Friday, July 27, 2012

Segregation Curtailed in U.S. Cities

Segregation Curtailed in U.S. Cities, Study Finds
By SAM ROBERTS

William H. Frey, the chief demographer at the Brookings Institution, cautioned that “the report sends a potentially harmful message that black-white residential separation is no longer a priority issue in this country.

“While recent modest declines in black segregation levels are welcome, the 2010 census shows that the average black resident still lives in a neighborhood that is 45 percent black and 36 percent white,” he said. “At the same time, the average white lives in a neighborhood that is 78 percent white and 7 percent black. Black segregation levels are even higher for children, signaling the continued separation of black and white families across communities with different levels of resources available for schools and other services important for nurturing the next generation.”

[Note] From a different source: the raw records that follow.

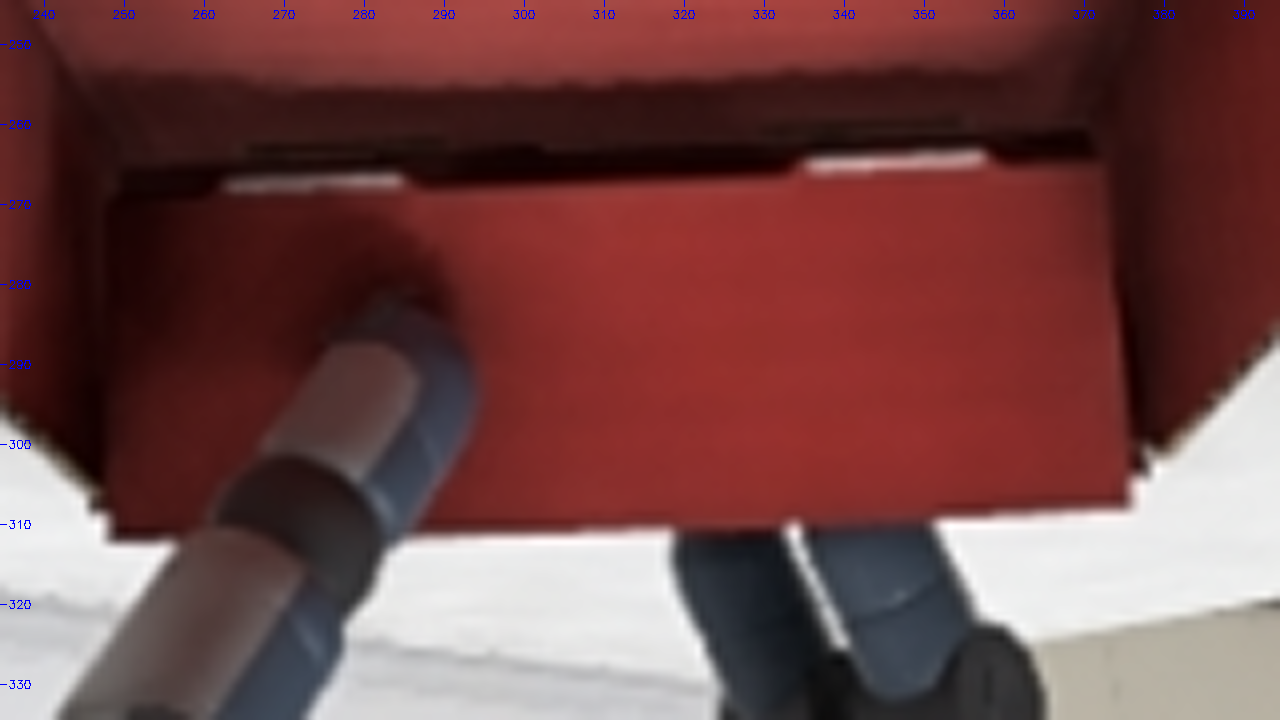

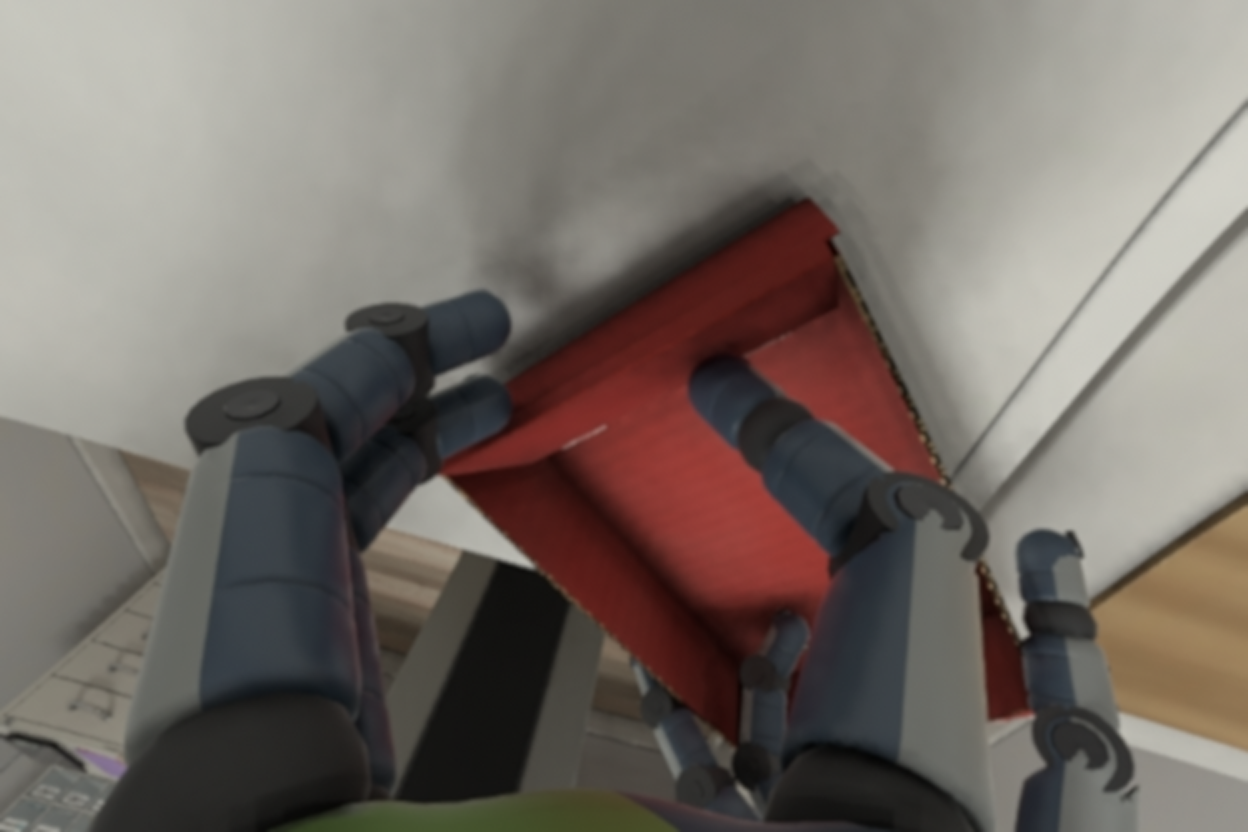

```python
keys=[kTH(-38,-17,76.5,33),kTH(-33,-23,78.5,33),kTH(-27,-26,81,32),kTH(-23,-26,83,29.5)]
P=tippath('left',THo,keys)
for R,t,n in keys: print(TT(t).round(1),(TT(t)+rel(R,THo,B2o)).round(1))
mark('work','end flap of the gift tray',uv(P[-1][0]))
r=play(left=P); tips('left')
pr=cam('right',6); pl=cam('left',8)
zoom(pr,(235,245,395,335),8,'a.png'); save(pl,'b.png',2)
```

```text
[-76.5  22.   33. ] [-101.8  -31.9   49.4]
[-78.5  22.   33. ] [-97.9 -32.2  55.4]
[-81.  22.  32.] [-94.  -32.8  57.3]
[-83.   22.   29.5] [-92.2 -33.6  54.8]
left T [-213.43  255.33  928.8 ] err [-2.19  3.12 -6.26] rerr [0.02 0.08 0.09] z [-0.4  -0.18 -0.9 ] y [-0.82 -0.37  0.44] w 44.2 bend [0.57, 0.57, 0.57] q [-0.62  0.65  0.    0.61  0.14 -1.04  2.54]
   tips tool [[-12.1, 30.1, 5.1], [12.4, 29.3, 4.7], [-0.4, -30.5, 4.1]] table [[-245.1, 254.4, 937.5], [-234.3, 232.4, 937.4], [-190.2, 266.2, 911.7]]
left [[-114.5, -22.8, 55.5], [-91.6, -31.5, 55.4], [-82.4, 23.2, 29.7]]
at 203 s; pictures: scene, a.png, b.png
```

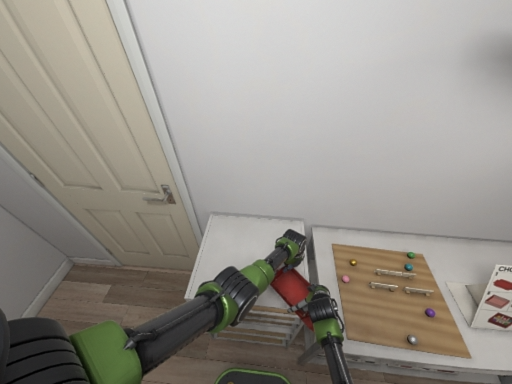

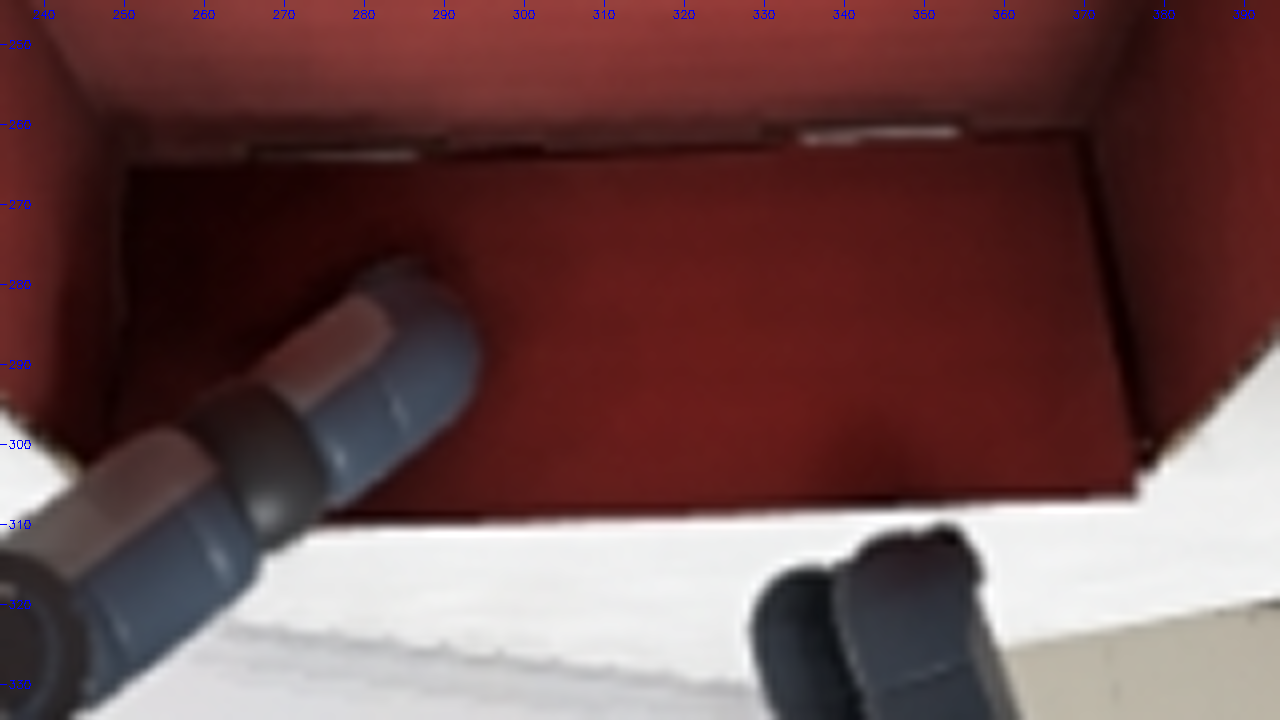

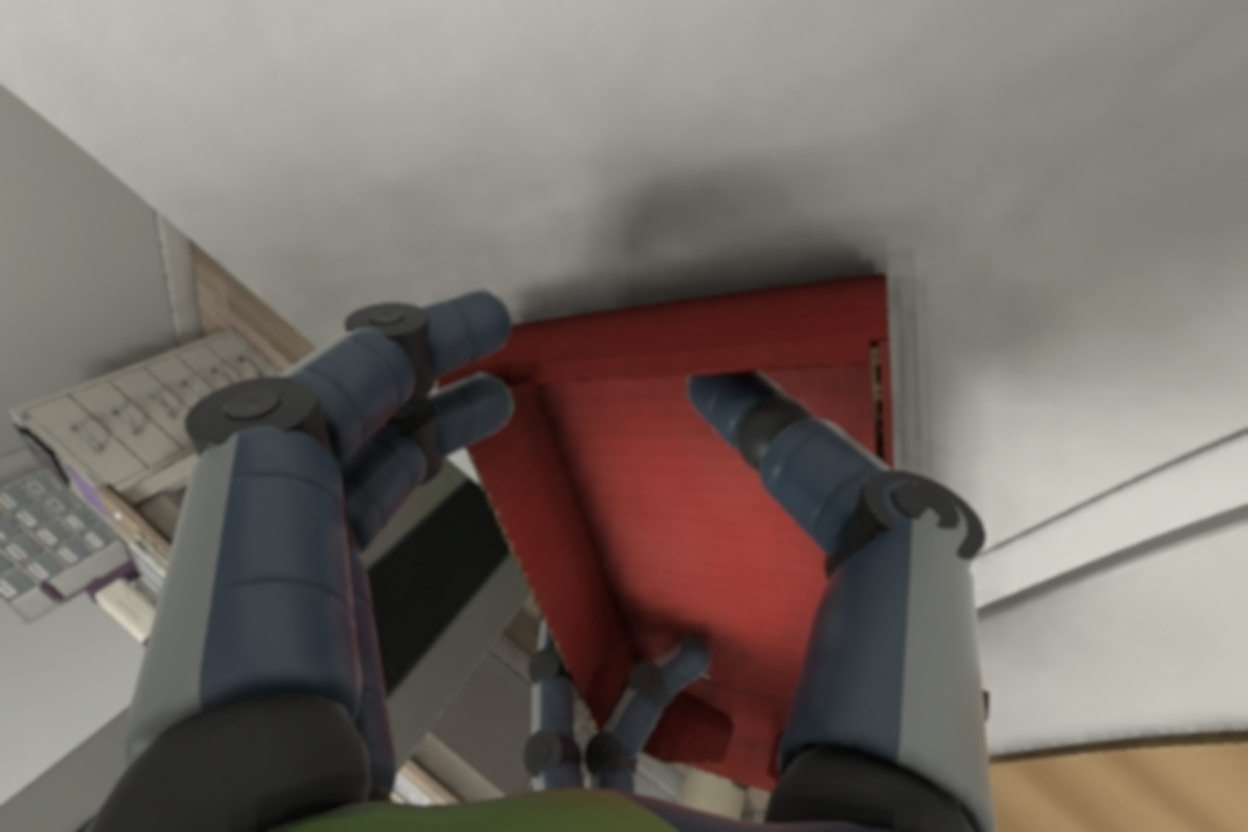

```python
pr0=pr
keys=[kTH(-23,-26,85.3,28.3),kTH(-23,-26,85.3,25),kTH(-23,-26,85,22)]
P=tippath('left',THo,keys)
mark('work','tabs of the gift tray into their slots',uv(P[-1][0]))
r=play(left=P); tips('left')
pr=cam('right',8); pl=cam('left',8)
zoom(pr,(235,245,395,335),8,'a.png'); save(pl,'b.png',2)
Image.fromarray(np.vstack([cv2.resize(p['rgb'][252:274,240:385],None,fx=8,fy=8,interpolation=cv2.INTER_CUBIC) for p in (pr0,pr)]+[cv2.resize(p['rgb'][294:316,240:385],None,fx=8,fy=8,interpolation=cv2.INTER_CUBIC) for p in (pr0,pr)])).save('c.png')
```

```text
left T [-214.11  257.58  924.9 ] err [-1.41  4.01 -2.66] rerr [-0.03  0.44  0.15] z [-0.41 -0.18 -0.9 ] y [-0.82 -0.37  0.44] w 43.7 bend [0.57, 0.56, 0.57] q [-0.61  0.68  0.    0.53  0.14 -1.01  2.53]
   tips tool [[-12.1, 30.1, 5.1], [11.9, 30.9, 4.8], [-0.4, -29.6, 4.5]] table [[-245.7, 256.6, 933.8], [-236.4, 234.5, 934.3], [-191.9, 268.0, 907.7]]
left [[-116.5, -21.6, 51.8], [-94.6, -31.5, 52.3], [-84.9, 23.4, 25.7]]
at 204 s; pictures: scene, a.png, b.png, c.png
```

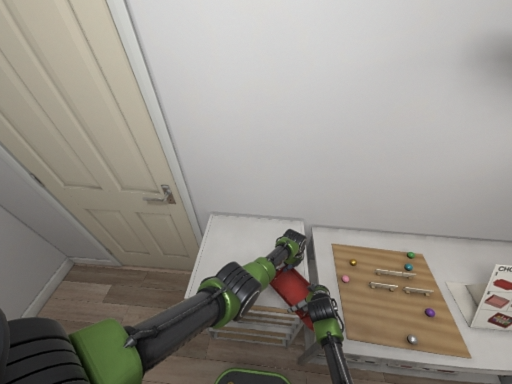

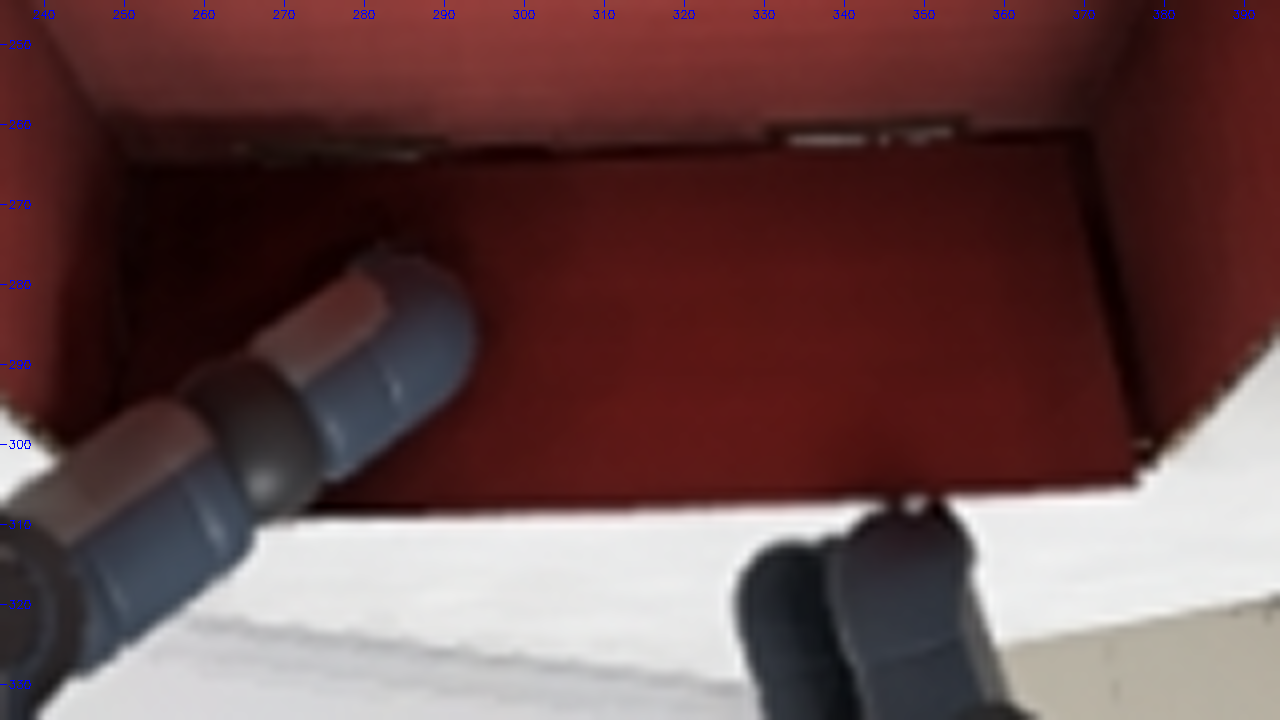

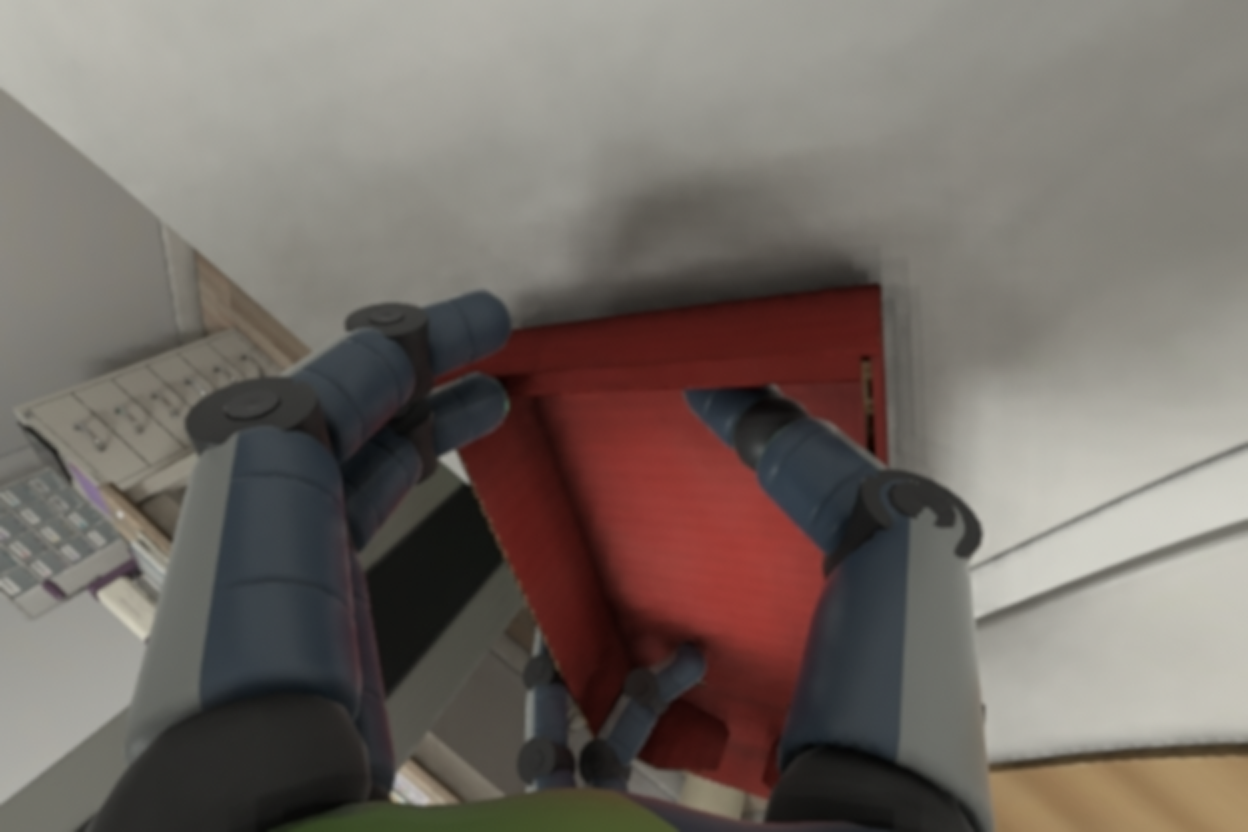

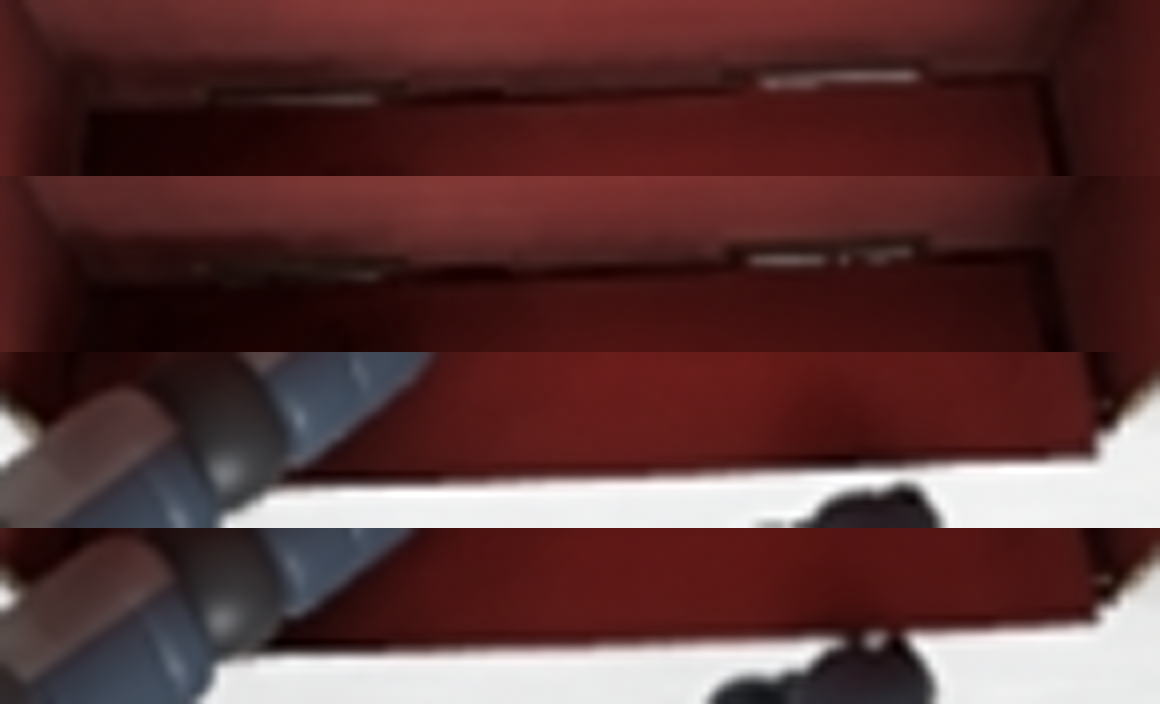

John R. Logan, a Brown sociologist, said: “If we want to understand the long-term trends in segregation, we have to be aware both of the progress and of the resistance to change. We are far from the ‘end of segregation.’ ”

Still, Professors Glaeser and Vigdor found that only 20 percent of blacks now live in “ghetto” neighborhoods where 80 percent of the population or more is black, compared with nearly 50 percent who lived in similar neighborhoods a half-century ago.

The findings in the report, titled “The End of the Segregated Century,” for the Manhattan Institute’s Center for State and Local Leadership did not denigrate decades of desegregation efforts. In fact, the authors said, “there is every reason to relish the fact that there is more freedom in housing today than 50 years ago and to applaud those who fought to create the change.” But they concluded that housing desegregation was not a magic bullet in providing equal opportunity.

“Residential segregation has declined pervasively, as ghettos depopulate and the nation’s population center shifts toward the less segregated Sun Belt,” Professors Glaeser and Vigdor wrote. “At the same time, there has been only limited progress in closing achievement and employment gaps between blacks and whites.”

The study’s definition of neighborhood was borrowed from the census: a tract that is home to 1,500 to 7,500 people. The analysis relied on the two most common segregation indexes: dissimilarity, or the proportion of individuals of either group that would have to switch neighborhoods to achieve perfect integration, and isolation, which measures neighborhoods where the share of the population of one group surpasses the citywide average.

By the dissimilarity index, Dallas and Houston are the least segregated big cities.

Los Angeles fared best on the isolation index.


Among cities with the largest black population, Chicago, Cleveland, Detroit and St. Louis ranked highest in the dissimilarity index. Among metropolitan areas, Chicago, New York and Philadelphia did.

Since 1960, the share of blacks living in neighborhoods where they account for a minority of the population has risen to 59 percent from 30 percent.

“While it may be tempting to see the overwhelmingly white nature of many suburbs as evidence of stagnation or stasis, the presence of even modest numbers of African-Americans in suburbs demonstrates the remarkable change in American society,” the study said. “Indeed, measured by dissimilarity indices, suburbs are often among the most integrated parts of America.”

Only 424 of the nation’s 72,531 census tracts recorded no black residents. More than half were either in rural areas or in metropolitan regions where blacks account for less than 1 percent of the population. Every census tract in Connecticut, Maryland and New Hampshire recorded at least one black resident.